INDAHNYA BERTAFAKUR



الَّذينَ يَذكُرونَ اللَّهَ قِيٰمًا وَقُعودًا وَعَلىٰ جُنوبِهِم وَيَتَفَكَّرونَ فى خَلقِ السَّمٰوٰتِ وَالأَرضِ رَبَّنا ما خَلَقتَ هٰذا بٰطِلًا سُبحٰنَكَ فَقِنا عَذابَ النّارِ

"(yaitu) orang-orang yang mengingat Allah sambil berdiri atau duduk atau dalam keadaan berbaring dan mereka memikirkan tentang penciptaan langit dan bumi (seraya berkata): ""Ya Tuhan kami, tiadalah Engkau menciptakan ini dengan sia-sia. Maha Suci Engkau, maka peliharalah kami dari siksa neraka." [Al-'Imran: 191 ]

Disebutkan di dalam hadits, bahwa tafakur sesaat adalah lebih baik daripada ibadah satu tahun. Dorongan untuk bertafakur, tadabur, berpikir, dan mengambil pelajaran dapat diketahui dari ayat-ayat Al-Qur’an dan hadits-hadits. Tafakur adalah kunci untuk memperoleh cahaya, asas meminta pertolongan dan perangkap ilmu.

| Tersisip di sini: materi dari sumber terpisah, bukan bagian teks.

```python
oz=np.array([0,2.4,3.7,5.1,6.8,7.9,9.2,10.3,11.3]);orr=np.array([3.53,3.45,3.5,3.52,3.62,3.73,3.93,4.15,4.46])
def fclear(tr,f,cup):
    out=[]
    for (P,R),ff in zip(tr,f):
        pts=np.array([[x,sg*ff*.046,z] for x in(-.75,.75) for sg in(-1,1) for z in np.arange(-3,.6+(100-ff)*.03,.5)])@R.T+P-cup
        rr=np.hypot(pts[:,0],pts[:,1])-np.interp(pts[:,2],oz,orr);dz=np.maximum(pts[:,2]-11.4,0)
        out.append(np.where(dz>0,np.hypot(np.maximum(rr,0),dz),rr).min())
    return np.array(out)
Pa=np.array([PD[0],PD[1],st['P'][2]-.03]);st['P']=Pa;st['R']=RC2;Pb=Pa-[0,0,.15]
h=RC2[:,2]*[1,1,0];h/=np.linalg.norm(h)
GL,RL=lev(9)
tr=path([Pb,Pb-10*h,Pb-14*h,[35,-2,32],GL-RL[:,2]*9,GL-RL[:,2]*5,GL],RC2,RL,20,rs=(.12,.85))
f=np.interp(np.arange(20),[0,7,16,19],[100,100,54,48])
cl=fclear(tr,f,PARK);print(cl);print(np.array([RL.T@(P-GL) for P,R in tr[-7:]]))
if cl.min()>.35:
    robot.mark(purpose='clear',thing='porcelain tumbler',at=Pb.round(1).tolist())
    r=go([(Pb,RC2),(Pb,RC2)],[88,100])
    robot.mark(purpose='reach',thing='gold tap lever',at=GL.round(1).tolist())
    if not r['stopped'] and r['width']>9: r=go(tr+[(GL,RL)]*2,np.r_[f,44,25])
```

Keutamaan tafakur disebutkan Allah dalam bentuk pujian, “...dan mereka memikirkan tentang penciptaan langit dan bumi.” (QS. Ali Imran (3): 191)


Ibn ‘Abbas berkata kepada suatu kaum, “Janganlah kamu memikirkan tentang Allah SWT.” Maka Nabi SAW bersabda, “Berpikirlah tentang penciptaan Allah, tetapi jangan kamu berpikir tentang Allah, karena kamu tidak akan mampu mengukur-Nya,”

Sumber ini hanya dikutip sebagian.